Even the poorest countries, such as Bolivia, tried to implement an industrial policy. When a revolution broke out 1952, the country was completely controlled by three large tin mining companies. Although they were owned by Bolivians, they were treated by Bolivian law as foreign companies and sent most of their profits abroad.832 Before the revolution, the three mining companies provided the country with 95% of its foreign currency and over half of the government’s budget.833 When the National-Revolutionary Movement (Span. Movimiento Nacional Revolucionario, or MNR), supported by the middle class and the trade unions, took power, it nationalized the mining companies and introduced agrarian reform, stripping landowners of power. It also attempted to accelerate economic growth by following the prescriptions then popular, that is, supporting industrialization by means of tariffs and subsidies. In 1964, a pro-American military dictatorship took control of the country, opening the country to foreign loans and investments and eliminating industrial subsidies.834 As it turned out, the mountainous, land-locked and sparsely populated country (population 4.6 million in 1970) was unable to attract foreign investment outside of the mining industry, and the policies dictated by the International Monetary Fund and the World Bank placed greater emphasis on stability and protecting the interests of foreign capital than on the development of local industry. In practice, the Bolivian government was too weak to impose its own investment priorities on foreign investors, and too poor to finance major projects on its own. However, opening the economy to foreign capital and carrying out the recommendations ←273 | 274→of international financial institutions did not help – toward the end of the 1970s Bolivia was one of the poorest countries in Latin America.

The weakness of government bureaucracies and their susceptibility to pressure groups had posed a problem for import substitution policies from the outset. The new industrial sectors – gigantic steelworks and chemical factories, refineries and automobile plants – were considerably less productive than those of their Western competitors, and thus required constant protection. A side effect of such protectionism was overly high exchange rates for Latin American currencies, which discouraged exports.835 For this reason, basic consumer goods were significantly more expensive in most Latin American countries than in developed countries. In Chile in the 1960s, a bicycle cost four times as much as in the United States, small transistor radios cost three times as much as in Europe, and a small electric heater was nearly twice as expensive as on the international market. High tariffs on many components needed for the production of various industrial products had a similar effect.836

Supporters of this import substitution strategy believed it should be used in a limited way. The economist Albert O. Hirschman – one of its advocates – wrote that it should meet three basic conditions. Firstly, customs protections and subsidies should be temporary and reduced over time. Secondly, they should not be too high – they were meant to force manufacturers to be more productive, not incline them to behave imprudently. Third, only certain branches of industry should be protected – ideally those that, in keeping with the doctrine of “unbalanced development,” would “pull” along with them the development of the largest number of local sectors of industry.

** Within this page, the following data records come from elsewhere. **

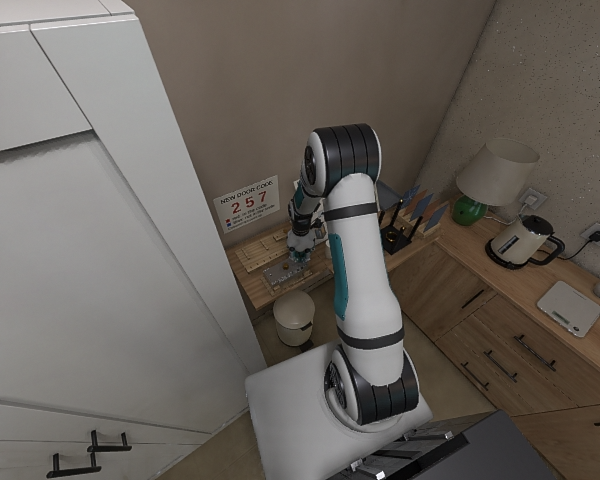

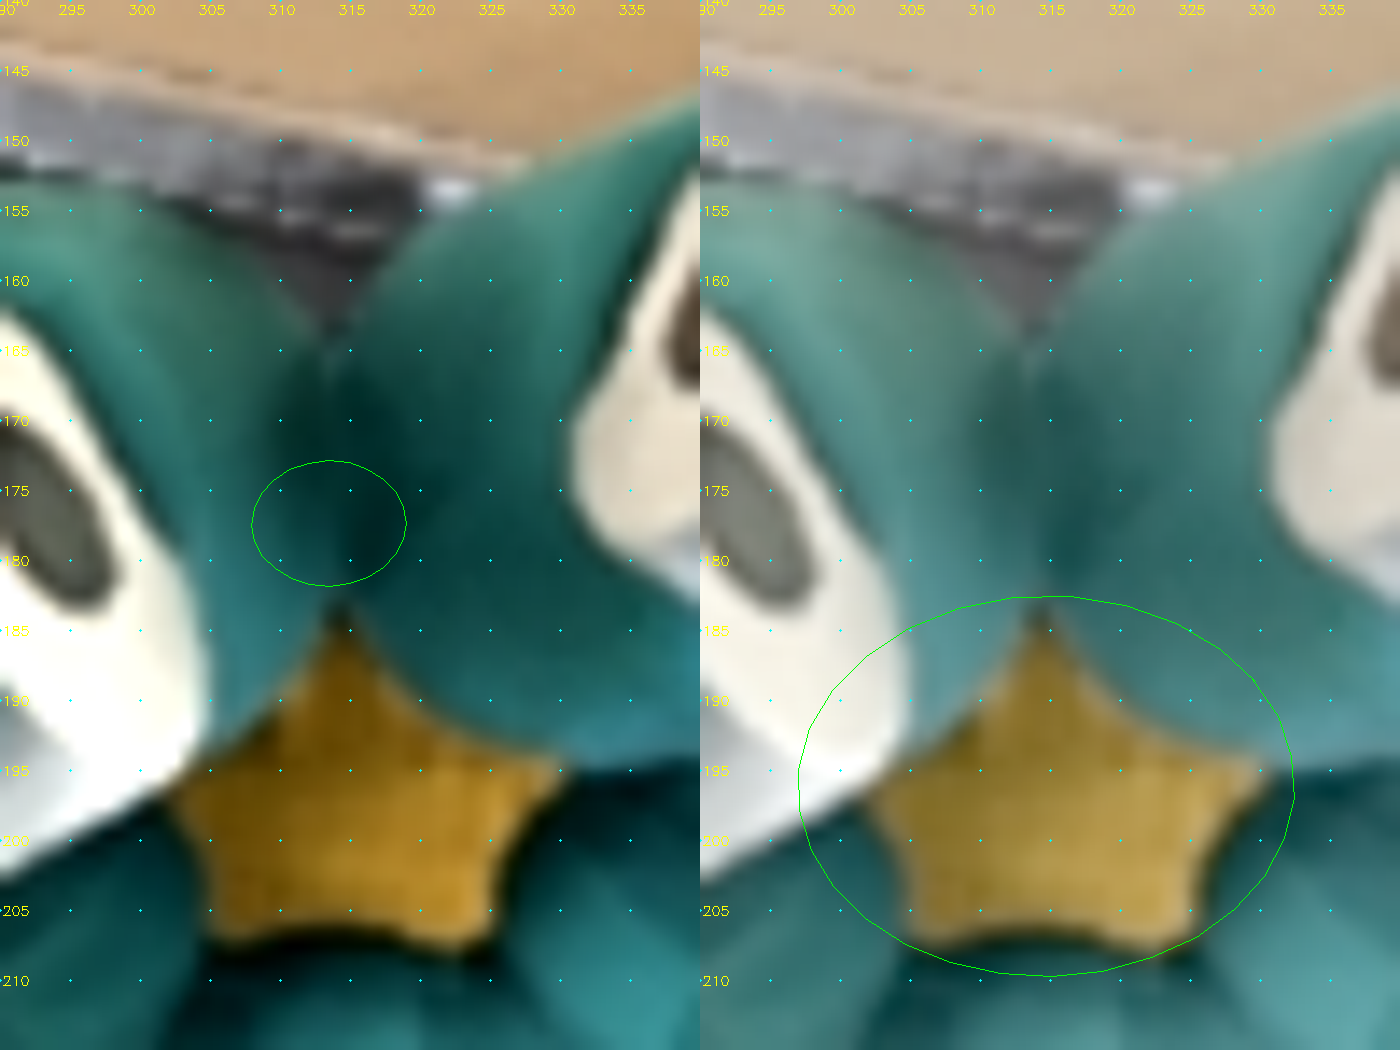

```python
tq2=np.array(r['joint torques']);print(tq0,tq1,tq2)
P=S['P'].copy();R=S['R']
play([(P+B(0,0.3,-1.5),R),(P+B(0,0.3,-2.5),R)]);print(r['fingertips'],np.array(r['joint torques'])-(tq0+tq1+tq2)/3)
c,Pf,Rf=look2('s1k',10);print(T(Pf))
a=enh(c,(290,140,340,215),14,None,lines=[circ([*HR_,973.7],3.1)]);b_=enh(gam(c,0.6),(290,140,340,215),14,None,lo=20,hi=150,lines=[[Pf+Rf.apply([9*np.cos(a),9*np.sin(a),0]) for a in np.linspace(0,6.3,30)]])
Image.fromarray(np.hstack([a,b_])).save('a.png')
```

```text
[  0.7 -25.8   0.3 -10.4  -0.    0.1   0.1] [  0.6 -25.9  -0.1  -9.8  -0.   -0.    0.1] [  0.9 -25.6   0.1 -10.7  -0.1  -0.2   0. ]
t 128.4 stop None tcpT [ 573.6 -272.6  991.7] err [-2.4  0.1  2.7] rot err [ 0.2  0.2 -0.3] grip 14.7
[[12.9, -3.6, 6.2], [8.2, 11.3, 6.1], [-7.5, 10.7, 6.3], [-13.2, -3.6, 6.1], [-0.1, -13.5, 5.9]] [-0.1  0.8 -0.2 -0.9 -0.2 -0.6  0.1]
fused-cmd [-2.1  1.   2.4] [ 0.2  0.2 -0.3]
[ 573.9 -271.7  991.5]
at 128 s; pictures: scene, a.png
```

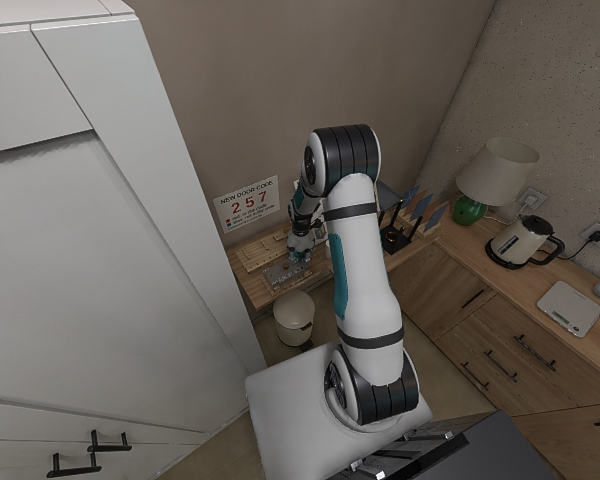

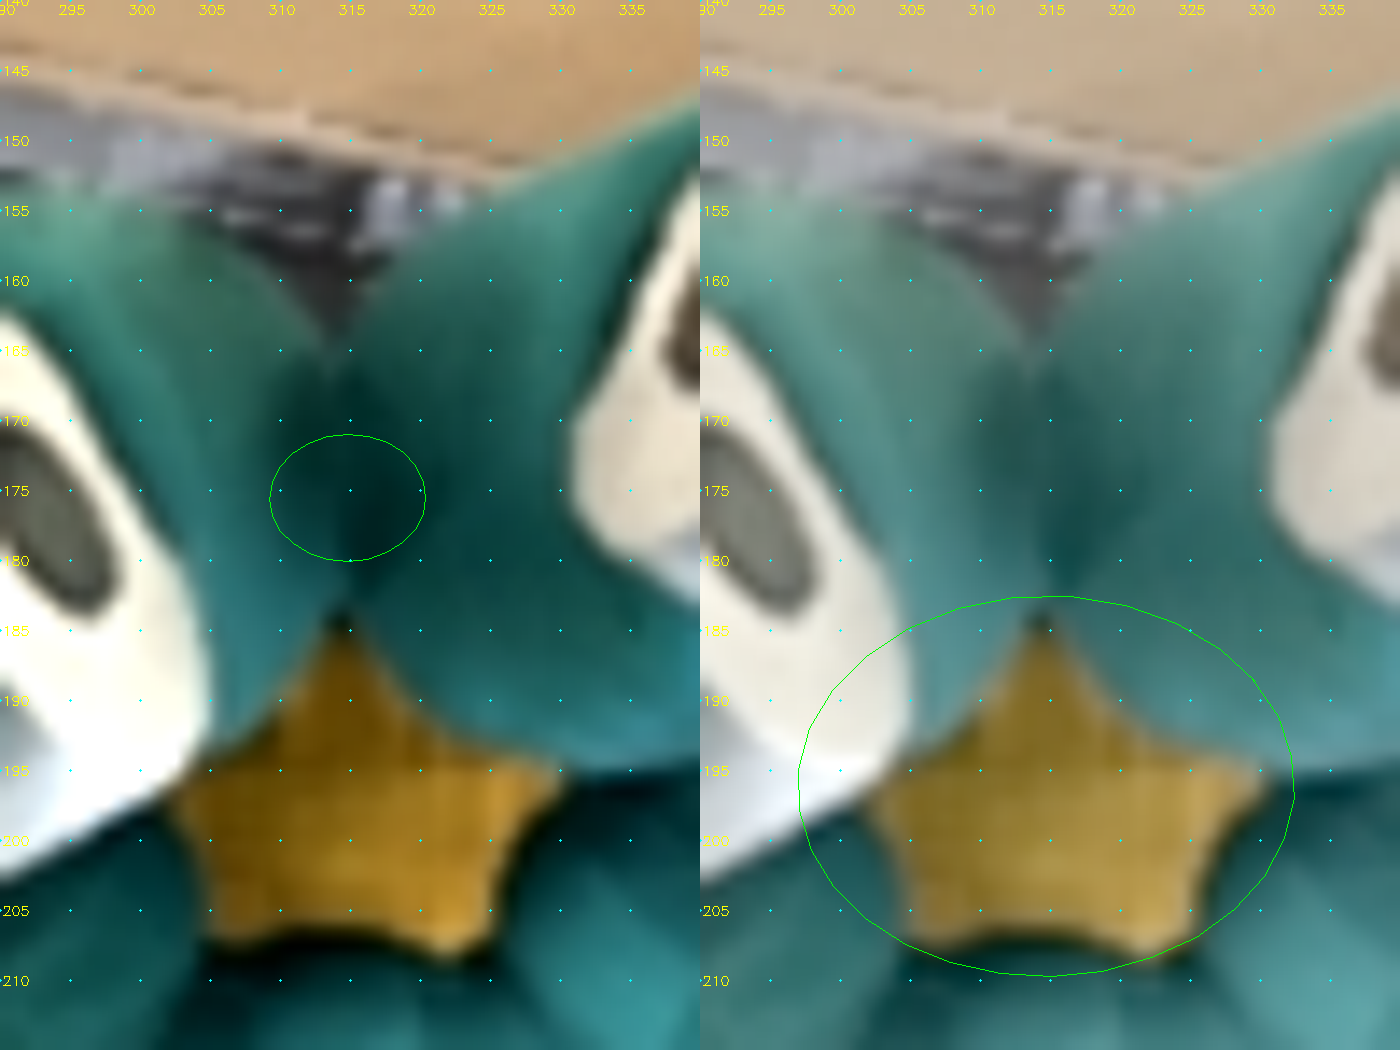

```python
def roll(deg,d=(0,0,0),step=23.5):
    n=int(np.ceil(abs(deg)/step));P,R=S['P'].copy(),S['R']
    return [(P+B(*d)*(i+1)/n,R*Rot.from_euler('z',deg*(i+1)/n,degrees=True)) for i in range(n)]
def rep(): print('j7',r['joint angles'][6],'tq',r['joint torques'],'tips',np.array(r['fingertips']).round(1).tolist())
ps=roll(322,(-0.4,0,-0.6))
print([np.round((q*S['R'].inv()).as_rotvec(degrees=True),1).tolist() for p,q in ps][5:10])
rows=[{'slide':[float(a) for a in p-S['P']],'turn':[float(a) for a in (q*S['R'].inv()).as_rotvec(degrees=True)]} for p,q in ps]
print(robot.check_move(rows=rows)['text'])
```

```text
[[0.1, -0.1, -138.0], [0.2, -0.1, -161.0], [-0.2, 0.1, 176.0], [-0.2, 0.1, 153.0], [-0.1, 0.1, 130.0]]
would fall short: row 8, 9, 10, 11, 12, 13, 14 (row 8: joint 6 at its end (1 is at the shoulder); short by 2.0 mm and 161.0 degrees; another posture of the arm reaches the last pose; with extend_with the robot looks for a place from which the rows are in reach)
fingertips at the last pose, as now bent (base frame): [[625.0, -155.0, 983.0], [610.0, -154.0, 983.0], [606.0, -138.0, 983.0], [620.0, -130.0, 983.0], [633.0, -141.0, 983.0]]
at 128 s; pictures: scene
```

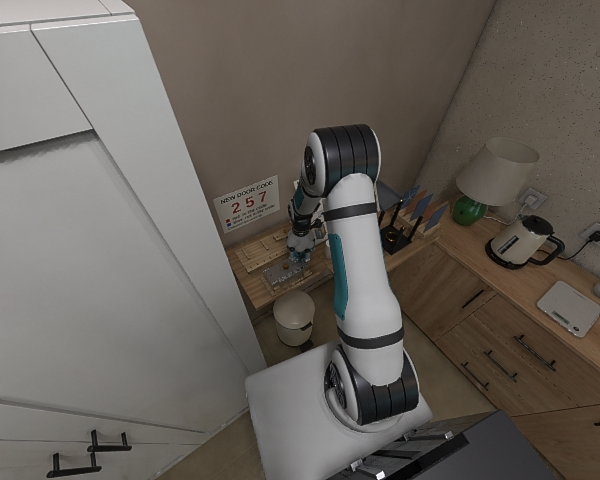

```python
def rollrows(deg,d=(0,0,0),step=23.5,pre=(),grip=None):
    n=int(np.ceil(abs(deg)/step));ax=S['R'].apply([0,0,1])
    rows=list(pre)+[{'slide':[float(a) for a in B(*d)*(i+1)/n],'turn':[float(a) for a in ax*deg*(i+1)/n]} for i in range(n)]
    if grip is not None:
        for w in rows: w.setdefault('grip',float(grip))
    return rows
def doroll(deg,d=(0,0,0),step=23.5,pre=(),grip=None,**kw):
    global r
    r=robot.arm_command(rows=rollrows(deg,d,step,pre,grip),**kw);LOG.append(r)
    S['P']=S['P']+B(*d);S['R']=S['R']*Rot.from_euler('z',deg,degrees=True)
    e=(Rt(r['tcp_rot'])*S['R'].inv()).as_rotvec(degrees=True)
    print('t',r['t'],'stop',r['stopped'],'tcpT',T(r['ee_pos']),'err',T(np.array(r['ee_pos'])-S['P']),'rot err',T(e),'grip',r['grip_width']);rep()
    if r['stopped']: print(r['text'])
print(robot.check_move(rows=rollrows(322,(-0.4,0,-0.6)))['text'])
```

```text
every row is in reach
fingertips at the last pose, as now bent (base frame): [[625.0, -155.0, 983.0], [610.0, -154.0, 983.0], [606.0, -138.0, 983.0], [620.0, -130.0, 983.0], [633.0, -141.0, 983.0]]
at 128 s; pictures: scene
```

These conditions were not fulfilled, primarily for political reasons. It did not take much time for lobbyists for a particular industry’s to persuade politicians that their industry was the one that deserved protection. Customs regulations in Latin America spanned thousands of pages and included thousands of products in a complicated system of licenses, tariffs and exceptions.

In Chile – to stay with that example – not only did bicycles and radios cost several times more than they did in developed countries: local products were also much lower in quality. Shoes quickly fell apart, and electric equipment simply stopped working. Customs barriers had reached a surrealistic level: the duty on ←274 | 275→car tires was 125%, on drills – 75%, on heaters – 244%, on electric motors – 162%, on radios – 340%, on vacuum cleaners – 85%, on refrigerators – 136%. In the mid-1960s the Chilean government also required importers to make a deposit equal to 10,000%(!) of the imported product at the central bank before their goods could pass through customs. Because customs procedures were lengthy, and the annual inflation rate had risen to above 30%, keeping money in an interest-free account further raised the cost of imported goods. In Mexico, tariffs on consumer goods – from textiles to tobacco, shoes, soap, paper and cars – ranged from 57% to 141%.837 In the 1970s, over 70% of imports to Mexico required licensing.838 The average customs duty amounted to 131% in Argentina, 168% in Brazil, 138% in Chile, 112% in Colombia and 61% in Mexico.839

The political economy of Latin American industrialization programmes differed in a significant way from the African model, though it, too, was supported by an alliance between urban population groups – the national bourgeoisie, the bureaucratic middle class and urban workers. These groups were the primary short-term beneficiaries of programmes to develop the domestic market, the government’s protectionist policies and public investments. The most privileged were the middle and working classes. The middle class gained additional jobs in government offices and state enterprises, better access to education, and increased power for the bureaucracies in which they were employed. Workers received protection from their trade unions, influence over national policy, and social welfare benefits. As in Africa, the Latin American pacto social operated at the expense of the rural population and the urban poor, to whom it offered nothing. Although the need for foodstuffs grew in cities, rural areas remained underdeveloped and underinvested – the overwhelming majority of funds were designated for the development of industry. Social welfare legislation privileged the relatively small group of urban residents who were formally employed – at the cost of slum dwellers, who were mainly employed in the informal sector.840 As a result, economic growth was unevenly distributed, the gap between the poor and rich grew, and Latin American politics – built on ←275 | 276→this social coalition – remained permanently unstable. Social inequality increased people’s susceptibility to political radicalization.841

This dynamic was not just typical for Latin American countries. Throughout most of the developing world, development policy was guided by a strikingly similar logic, both in economic and political terms. Efforts at industrialization through import substitution were also made in Pakistan, Turkey and Thailand.842 Economic planning was implemented in Turkey, Syria, Egypt, Iran, Indonesia and Taiwan. Nationalization of major enterprises, prohibitive tariffs on imports and the construction of the largest dam in Africa were key ingredients in Nasser’s “Arab socialism” in Egypt – which nevertheless diverged clearly from the Soviet model, as did the policies of Nehru, Nyerere, Nkrumah and most other leaders in the post-colonial world.843 All of these regimes tried to maintain power through the support of a nationalistically-oriented middle class, which was fairly closely tied to the government and dependent on it. All were also marked by permanent instability, which revealed itself when the mechanisms created by domestic policies hindered growth. Public spending helped buy support, as long as it could continue to be increased. When the system exhausted itself, a crisis occurred.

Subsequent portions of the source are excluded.